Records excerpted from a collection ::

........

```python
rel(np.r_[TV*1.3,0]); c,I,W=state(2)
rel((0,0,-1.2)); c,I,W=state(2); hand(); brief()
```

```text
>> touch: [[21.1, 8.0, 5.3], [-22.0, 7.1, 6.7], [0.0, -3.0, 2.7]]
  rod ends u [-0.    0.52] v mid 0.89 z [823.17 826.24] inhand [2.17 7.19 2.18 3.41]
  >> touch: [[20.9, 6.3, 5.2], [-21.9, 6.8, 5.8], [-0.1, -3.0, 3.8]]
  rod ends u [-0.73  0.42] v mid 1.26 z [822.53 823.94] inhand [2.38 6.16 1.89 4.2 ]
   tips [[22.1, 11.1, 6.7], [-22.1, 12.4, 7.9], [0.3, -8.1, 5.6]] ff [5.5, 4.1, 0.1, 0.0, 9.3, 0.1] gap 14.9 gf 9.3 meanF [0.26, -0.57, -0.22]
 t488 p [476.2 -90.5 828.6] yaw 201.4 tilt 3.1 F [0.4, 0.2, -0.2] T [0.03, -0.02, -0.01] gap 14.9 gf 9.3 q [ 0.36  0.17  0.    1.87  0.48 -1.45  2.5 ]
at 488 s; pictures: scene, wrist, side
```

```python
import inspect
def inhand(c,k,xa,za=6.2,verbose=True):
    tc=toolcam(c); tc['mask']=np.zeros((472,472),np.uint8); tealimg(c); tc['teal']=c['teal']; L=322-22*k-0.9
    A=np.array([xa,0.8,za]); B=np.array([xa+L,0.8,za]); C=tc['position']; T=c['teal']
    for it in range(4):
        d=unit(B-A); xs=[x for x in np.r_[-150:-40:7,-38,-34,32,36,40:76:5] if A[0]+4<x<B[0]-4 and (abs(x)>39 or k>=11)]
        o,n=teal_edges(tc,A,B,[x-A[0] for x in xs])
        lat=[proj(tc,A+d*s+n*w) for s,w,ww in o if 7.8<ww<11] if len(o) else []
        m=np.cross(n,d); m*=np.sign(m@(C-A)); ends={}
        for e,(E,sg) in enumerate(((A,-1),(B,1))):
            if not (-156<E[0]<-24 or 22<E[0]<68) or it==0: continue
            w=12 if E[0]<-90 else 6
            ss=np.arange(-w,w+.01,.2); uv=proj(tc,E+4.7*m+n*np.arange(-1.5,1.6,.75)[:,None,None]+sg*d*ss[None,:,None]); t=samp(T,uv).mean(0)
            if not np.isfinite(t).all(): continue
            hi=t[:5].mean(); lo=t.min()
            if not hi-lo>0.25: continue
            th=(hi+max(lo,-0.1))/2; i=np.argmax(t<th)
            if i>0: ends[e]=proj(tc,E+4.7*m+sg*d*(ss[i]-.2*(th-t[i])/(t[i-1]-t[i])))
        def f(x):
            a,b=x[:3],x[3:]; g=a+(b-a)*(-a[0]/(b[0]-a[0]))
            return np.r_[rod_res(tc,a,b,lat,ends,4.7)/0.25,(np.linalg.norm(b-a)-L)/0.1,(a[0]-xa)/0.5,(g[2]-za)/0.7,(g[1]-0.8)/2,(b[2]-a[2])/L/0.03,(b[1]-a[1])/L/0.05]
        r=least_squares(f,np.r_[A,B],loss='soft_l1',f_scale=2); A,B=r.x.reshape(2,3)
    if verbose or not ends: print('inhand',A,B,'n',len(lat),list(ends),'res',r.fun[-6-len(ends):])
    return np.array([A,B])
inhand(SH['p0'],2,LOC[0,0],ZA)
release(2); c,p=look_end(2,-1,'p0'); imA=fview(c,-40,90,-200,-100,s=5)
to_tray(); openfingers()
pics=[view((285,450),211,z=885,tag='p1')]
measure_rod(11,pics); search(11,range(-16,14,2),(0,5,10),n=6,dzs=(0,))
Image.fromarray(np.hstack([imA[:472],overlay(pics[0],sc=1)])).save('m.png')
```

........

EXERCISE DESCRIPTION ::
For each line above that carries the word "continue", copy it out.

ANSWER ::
            if not (-156<E[0]<-24 or 22<E[0]<68) or it==0: continue
            if not np.isfinite(t).all(): continue
            if not hi-lo>0.25: continue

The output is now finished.